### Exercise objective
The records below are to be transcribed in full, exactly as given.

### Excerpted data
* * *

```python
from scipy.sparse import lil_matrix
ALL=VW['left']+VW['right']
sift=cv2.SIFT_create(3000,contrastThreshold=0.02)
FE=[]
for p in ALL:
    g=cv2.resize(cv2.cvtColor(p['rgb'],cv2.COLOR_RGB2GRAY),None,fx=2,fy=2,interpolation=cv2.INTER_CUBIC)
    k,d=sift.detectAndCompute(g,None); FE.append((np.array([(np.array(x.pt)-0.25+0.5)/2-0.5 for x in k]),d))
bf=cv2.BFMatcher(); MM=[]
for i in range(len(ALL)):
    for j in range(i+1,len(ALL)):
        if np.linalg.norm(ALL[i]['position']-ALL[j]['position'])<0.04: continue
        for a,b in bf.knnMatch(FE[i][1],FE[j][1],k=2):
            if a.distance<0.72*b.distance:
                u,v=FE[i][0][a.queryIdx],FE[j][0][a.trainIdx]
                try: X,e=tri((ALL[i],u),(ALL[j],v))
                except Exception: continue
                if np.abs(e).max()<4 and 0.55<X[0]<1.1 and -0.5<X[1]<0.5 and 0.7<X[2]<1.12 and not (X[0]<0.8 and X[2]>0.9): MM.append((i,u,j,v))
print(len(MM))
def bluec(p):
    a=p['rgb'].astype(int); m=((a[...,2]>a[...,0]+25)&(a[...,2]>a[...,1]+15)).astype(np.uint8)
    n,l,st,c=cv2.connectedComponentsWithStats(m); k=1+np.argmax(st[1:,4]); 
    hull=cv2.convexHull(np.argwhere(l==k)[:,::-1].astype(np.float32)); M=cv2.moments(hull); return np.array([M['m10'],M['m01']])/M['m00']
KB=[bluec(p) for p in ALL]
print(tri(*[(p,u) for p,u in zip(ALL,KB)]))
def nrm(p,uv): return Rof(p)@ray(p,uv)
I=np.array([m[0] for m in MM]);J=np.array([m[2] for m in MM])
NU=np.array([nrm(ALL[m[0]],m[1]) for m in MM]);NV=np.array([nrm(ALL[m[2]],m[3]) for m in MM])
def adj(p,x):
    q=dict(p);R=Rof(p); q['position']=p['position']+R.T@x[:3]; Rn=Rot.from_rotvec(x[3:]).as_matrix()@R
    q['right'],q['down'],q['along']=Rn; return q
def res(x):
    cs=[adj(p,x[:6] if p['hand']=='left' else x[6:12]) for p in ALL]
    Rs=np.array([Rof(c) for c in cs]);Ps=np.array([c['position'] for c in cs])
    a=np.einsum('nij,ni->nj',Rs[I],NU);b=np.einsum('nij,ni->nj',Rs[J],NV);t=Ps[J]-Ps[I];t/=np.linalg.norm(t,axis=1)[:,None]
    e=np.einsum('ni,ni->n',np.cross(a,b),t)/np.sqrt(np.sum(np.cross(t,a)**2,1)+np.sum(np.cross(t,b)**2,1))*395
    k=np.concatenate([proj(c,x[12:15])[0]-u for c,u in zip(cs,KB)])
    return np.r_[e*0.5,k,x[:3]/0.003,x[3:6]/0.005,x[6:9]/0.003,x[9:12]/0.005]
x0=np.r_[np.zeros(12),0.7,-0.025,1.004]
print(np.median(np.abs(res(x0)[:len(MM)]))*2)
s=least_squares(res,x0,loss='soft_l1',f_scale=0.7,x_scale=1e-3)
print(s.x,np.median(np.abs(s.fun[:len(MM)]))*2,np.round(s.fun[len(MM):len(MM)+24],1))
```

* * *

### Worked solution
```python
from scipy.sparse import lil_matrix
ALL=VW['left']+VW['right']
sift=cv2.SIFT_create(3000,contrastThreshold=0.02)
FE=[]
for p in ALL:
    g=cv2.resize(cv2.cvtColor(p['rgb'],cv2.COLOR_RGB2GRAY),None,fx=2,fy=2,interpolation=cv2.INTER_CUBIC)
    k,d=sift.detectAndCompute(g,None); FE.append((np.array([(np.array(x.pt)-0.25+0.5)/2-0.5 for x in k]),d))
bf=cv2.BFMatcher(); MM=[]
for i in range(len(ALL)):
    for j in range(i+1,len(ALL)):
        if np.linalg.norm(ALL[i]['position']-ALL[j]['position'])<0.04: continue
        for a,b in bf.knnMatch(FE[i][1],FE[j][1],k=2):
            if a.distance<0.72*b.distance:
                u,v=FE[i][0][a.queryIdx],FE[j][0][a.trainIdx]
                try: X,e=tri((ALL[i],u),(ALL[j],v))
                except Exception: continue
                if np.abs(e).max()<4 and 0.55<X[0]<1.1 and -0.5<X[1]<0.5 and 0.7<X[2]<1.12 and not (X[0]<0.8 and X[2]>0.9): MM.append((i,u,j,v))
print(len(MM))
def bluec(p):
    a=p['rgb'].astype(int); m=((a[...,2]>a[...,0]+25)&(a[...,2]>a[...,1]+15)).astype(np.uint8)
    n,l,st,c=cv2.connectedComponentsWithStats(m); k=1+np.argmax(st[1:,4]); 
    hull=cv2.convexHull(np.argwhere(l==k)[:,::-1].astype(np.float32)); M=cv2.moments(hull); return np.array([M['m10'],M['m01']])/M['m00']
KB=[bluec(p) for p in ALL]
print(tri(*[(p,u) for p,u in zip(ALL,KB)]))
def nrm(p,uv): return Rof(p)@ray(p,uv)
I=np.array([m[0] for m in MM]);J=np.array([m[2] for m in MM])
NU=np.array([nrm(ALL[m[0]],m[1]) for m in MM]);NV=np.array([nrm(ALL[m[2]],m[3]) for m in MM])
def adj(p,x):
    q=dict(p);R=Rof(p); q['position']=p['position']+R.T@x[:3]; Rn=Rot.from_rotvec(x[3:]).as_matrix()@R
    q['right'],q['down'],q['along']=Rn; return q
def res(x):
    cs=[adj(p,x[:6] if p['hand']=='left' else x[6:12]) for p in ALL]
    Rs=np.array([Rof(c) for c in cs]);Ps=np.array([c['position'] for c in cs])
    a=np.einsum('nij,ni->nj',Rs[I],NU);b=np.einsum('nij,ni->nj',Rs[J],NV);t=Ps[J]-Ps[I];t/=np.linalg.norm(t,axis=1)[:,None]
    e=np.einsum('ni,ni->n',np.cross(a,b),t)/np.sqrt(np.sum(np.cross(t,a)**2,1)+np.sum(np.cross(t,b)**2,1))*395
    k=np.concatenate([proj(c,x[12:15])[0]-u for c,u in zip(cs,KB)])
    return np.r_[e*0.5,k,x[:3]/0.003,x[3:6]/0.005,x[6:9]/0.003,x[9:12]/0.005]
x0=np.r_[np.zeros(12),0.7,-0.025,1.004]
print(np.median(np.abs(res(x0)[:len(MM)]))*2)
s=least_squares(res,x0,loss='soft_l1',f_scale=0.7,x_scale=1e-3)
print(s.x,np.median(np.abs(s.fun[:len(MM)]))*2,np.round(s.fun[len(MM):len(MM)+24],1))
```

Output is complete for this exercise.